Por Gabriel Otero
Ocho días es nada, es mucho, es todo. Para un fumador pernicioso omitir el tabaco en ese lapso es la eternidad, para quien deja de fumar es su paulatina desintoxicación de la nicotina, droga cinco veces más adictiva que la heroína. La primera sustancia es legal y produce 11 mil muertes por día y la segunda es satanizada y genera menos de 200 muertes por año. Ello es reflejo de la doble moral latente en gobiernos y sociedades.
Para evitar enojarse es mejor no averiguar las posturas ambiguas de los estados con las compañías tabacaleras, éstas aceptan las cargas impositivas que sean, total los consumidores pagan tasas arriba del 350 % sobre costo por cajetilla que financian todas las campañas gubernamentales contra el tabaco.

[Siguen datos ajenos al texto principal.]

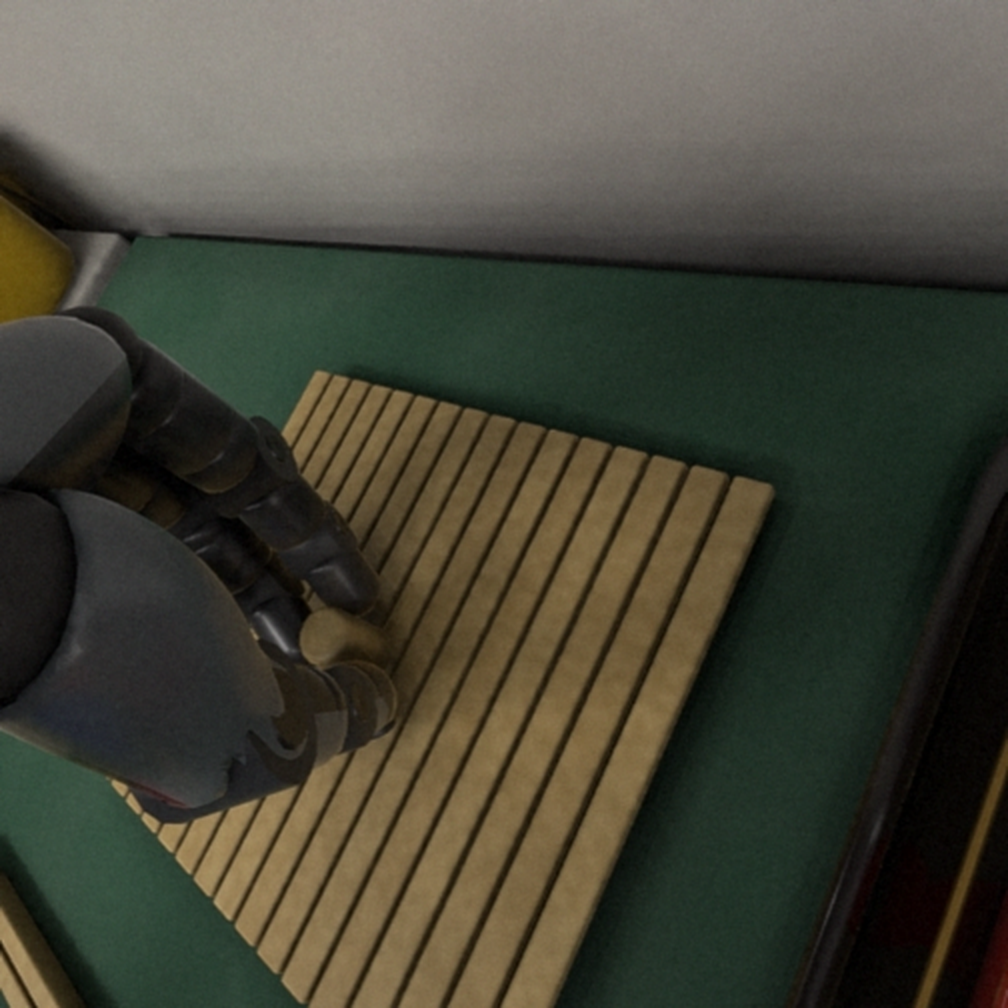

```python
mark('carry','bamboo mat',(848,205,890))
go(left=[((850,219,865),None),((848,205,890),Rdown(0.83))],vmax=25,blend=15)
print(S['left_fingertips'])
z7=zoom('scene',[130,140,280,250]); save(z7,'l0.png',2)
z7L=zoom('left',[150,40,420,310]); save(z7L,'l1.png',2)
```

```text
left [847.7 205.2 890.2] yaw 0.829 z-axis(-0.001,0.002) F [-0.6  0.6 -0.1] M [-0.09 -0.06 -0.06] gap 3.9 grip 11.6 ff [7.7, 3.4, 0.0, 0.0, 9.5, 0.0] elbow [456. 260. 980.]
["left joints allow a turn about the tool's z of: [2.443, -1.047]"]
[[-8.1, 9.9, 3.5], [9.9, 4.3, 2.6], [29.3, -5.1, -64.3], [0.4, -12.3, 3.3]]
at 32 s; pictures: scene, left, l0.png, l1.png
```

Dos décadas y media anduve echando humo por la vida y dejé de hacerlo por las mismas razones por las que empecé: la libertad de envenenarme a fuego lento y luego despojarme del vicio tirano de consumir treinta cigarros diarios.
Hace ocho días asistí a la clínica de Allen Carr, autor de numerosos libros de ayuda, cuyo método para dejar de fumar es altamente efectivo: cinco horas de psicoterapia y otra de hipnosis colectiva. No es un tratamiento barato, hay que llamar con meses de antelación para concertar la cita y estar conscientes de que ese momento marcará un hito en la historia individual.
Llegamos un grupo de dieciséis fumadores, no teníamos idea de cómo abandonaríamos el tabaquismo, quien conoce esa adicción sabe las amplias connotaciones de servilismo y esclavitud que uno puede llegar a tener por el cigarro.
Yo cabeceaba en las terapias, las verdades a veces aturden, tanto que llegan a causar una somnolencia letal, hubo un momento en que escuchaba lejos la voz de la instructora solo para volverme a arrullar a la siguiente frase.
Y se anunciaron las buenas nuevas: estábamos a punto de desertar de las filas de los tobacco’s yunkies y se nos pidió prender, en silencio, el último cigarro.
Me supo horrible el shot de alquitrán y monóxido de carbono, lo apagué de inmediato, pero como era el cigarro postrero lo volví a encender presuroso, se me ocurrió la ridiculez de imaginar que la humareda nunca ha tenido algo de poético. Además, para completar el círculo había que tirar cajetilla y mechero en una especie de montaña-mausoleo para que quedara constancia de nuestra voluntad expresa de renunciar al hábito degradante de fumar.
Al regresar de las exequias tabacaleras nos aconsejaron la mejor manera de sobrellevar las primeras 96 horas de abstinencia: si te da hambre come fruta, bebe mucha agua y no sufras sé positivo.
Y salimos de la clínica, mi primer deseo fue encender un cigarro, me contuve, me causó pena sentir esas ganas irrefrenables de llenarme de humo los pulmones.
Pero siguieron los síntomas de continencia: me dormí antes de las diez de la noche y desperté a las tres de la madrugada y recordé el enorme placer del primer cigarro en la mañana y de los fumados después de cada comida.
Y las sensaciones fueron in crescendo hasta que comprendí que la ansiedad es algo para prescindir, ocho días no es nada, es mucho o es todo porque vale la pena dejar de fumar.